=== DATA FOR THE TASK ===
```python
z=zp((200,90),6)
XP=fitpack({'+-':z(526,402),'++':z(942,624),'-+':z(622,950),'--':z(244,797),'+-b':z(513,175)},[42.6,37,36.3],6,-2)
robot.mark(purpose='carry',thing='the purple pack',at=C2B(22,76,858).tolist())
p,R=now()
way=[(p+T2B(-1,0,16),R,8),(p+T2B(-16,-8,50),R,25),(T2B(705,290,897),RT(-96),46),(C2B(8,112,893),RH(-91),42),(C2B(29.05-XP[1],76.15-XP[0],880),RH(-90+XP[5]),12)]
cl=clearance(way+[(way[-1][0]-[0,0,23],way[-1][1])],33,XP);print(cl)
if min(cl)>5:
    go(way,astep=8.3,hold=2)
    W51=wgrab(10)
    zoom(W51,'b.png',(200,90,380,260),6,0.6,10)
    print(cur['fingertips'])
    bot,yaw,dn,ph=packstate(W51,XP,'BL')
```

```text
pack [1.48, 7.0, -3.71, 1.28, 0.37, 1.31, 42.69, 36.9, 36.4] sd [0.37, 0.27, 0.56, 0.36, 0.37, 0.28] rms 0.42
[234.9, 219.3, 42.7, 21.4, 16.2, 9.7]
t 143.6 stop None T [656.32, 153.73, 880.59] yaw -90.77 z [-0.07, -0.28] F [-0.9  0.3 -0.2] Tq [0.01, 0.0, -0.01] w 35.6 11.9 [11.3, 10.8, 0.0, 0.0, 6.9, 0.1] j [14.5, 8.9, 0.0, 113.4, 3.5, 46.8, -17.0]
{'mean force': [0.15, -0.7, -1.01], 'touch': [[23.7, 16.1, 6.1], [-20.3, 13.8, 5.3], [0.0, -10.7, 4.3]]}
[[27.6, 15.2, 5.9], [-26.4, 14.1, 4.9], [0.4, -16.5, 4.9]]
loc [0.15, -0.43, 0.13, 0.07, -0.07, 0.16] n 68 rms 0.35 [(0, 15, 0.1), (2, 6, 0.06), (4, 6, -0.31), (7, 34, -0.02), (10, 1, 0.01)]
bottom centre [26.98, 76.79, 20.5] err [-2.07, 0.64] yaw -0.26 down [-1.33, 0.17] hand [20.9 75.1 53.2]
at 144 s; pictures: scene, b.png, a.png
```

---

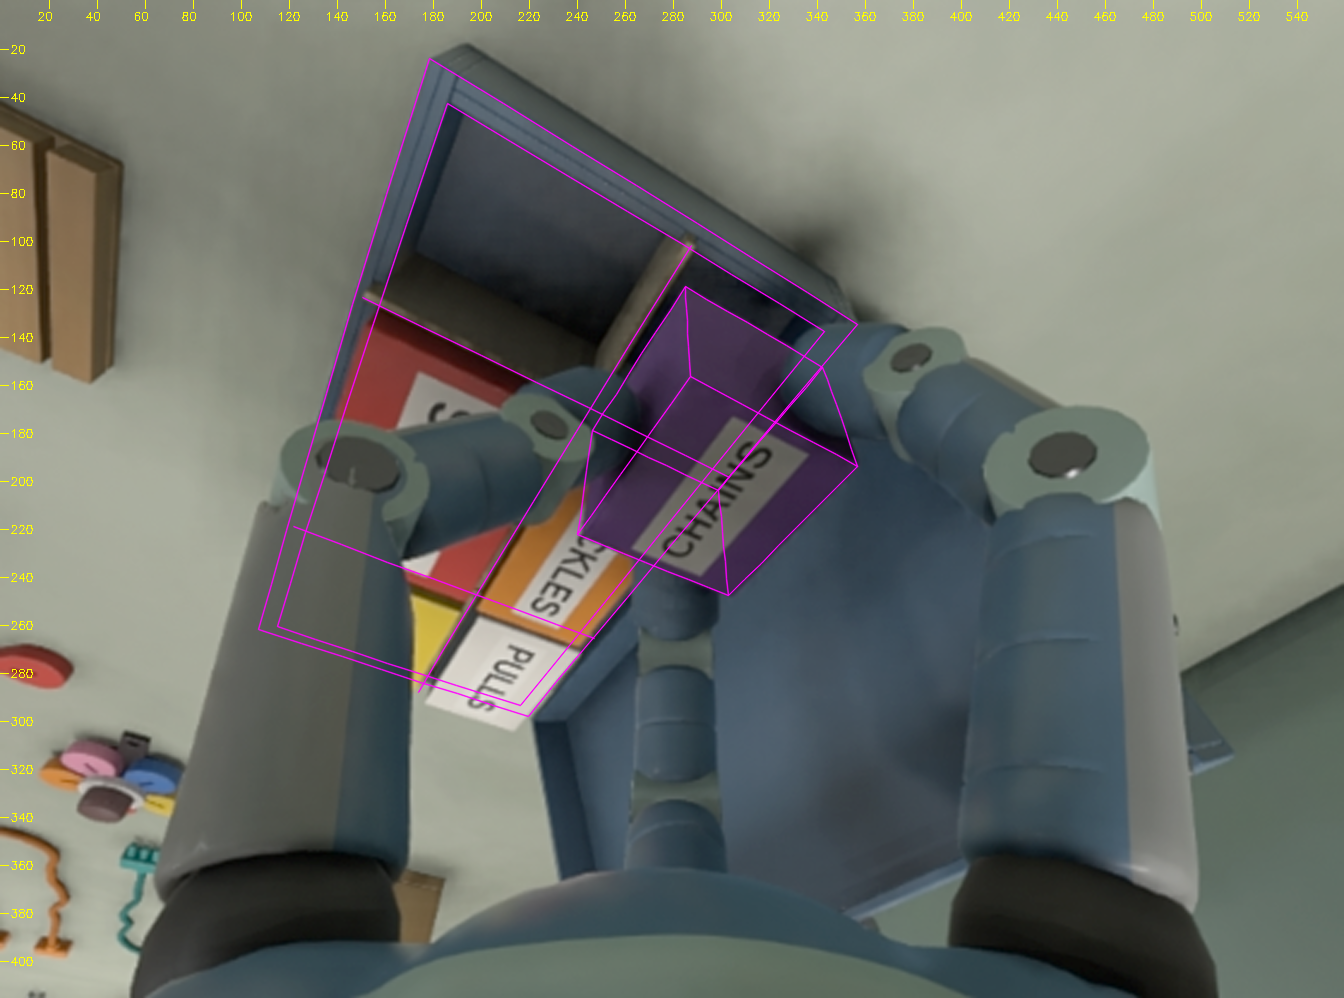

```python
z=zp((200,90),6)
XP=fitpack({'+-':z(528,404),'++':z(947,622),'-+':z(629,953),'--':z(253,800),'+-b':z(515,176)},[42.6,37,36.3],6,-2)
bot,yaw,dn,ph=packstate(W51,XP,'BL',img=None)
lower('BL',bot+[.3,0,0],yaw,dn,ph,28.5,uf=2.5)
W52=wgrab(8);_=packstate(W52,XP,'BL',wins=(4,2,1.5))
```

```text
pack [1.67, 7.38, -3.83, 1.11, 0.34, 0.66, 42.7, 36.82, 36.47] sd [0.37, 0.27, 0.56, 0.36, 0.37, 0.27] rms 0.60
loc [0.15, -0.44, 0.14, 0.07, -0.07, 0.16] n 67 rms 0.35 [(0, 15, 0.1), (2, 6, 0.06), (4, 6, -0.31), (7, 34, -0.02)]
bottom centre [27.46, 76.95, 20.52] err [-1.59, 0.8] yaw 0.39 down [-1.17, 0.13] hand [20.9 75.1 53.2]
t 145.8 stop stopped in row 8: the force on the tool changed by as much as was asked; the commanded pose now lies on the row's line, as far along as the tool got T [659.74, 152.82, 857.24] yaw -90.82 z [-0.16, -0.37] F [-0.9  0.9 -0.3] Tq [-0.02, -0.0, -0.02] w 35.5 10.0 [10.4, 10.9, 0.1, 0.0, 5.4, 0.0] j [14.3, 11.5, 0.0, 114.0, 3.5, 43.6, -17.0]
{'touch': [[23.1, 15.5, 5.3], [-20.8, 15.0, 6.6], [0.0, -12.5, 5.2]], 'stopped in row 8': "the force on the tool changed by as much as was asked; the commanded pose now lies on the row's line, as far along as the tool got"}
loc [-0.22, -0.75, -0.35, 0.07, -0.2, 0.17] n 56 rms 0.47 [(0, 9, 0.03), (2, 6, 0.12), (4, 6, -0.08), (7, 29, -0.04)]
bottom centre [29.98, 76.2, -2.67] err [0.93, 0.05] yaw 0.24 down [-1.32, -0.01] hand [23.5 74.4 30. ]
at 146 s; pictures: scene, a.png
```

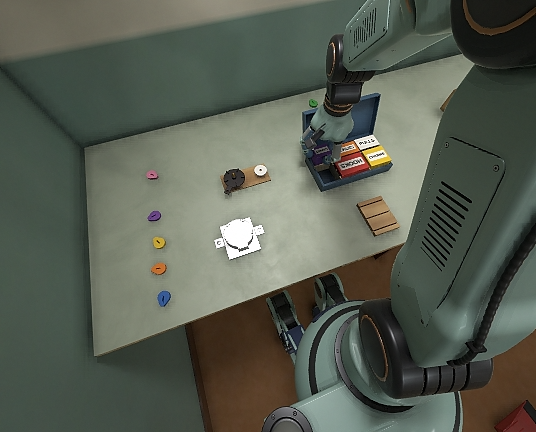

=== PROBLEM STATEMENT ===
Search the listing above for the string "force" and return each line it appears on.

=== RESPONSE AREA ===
{'mean force': [0.15, -0.7, -1.01], 'touch': [[23.7, 16.1, 6.1], [-20.3, 13.8, 5.3], [0.0, -10.7, 4.3]]}
t 145.8 stop stopped in row 8: the force on the tool changed by as much as was asked; the commanded pose now lies on the row's line, as far along as the tool got T [659.74, 152.82, 857.24] yaw -90.82 z [-0.16, -0.37] F [-0.9  0.9 -0.3] Tq [-0.02, -0.0, -0.02] w 35.5 10.0 [10.4, 10.9, 0.1, 0.0, 5.4, 0.0] j [14.3, 11.5, 0.0, 114.0, 3.5, 43.6, -17.0]
{'touch': [[23.1, 15.5, 5.3], [-20.8, 15.0, 6.6], [0.0, -12.5, 5.2]], 'stopped in row 8': "the force on the tool changed by as much as was asked; the commanded pose now lies on the row's line, as far along as the tool got"}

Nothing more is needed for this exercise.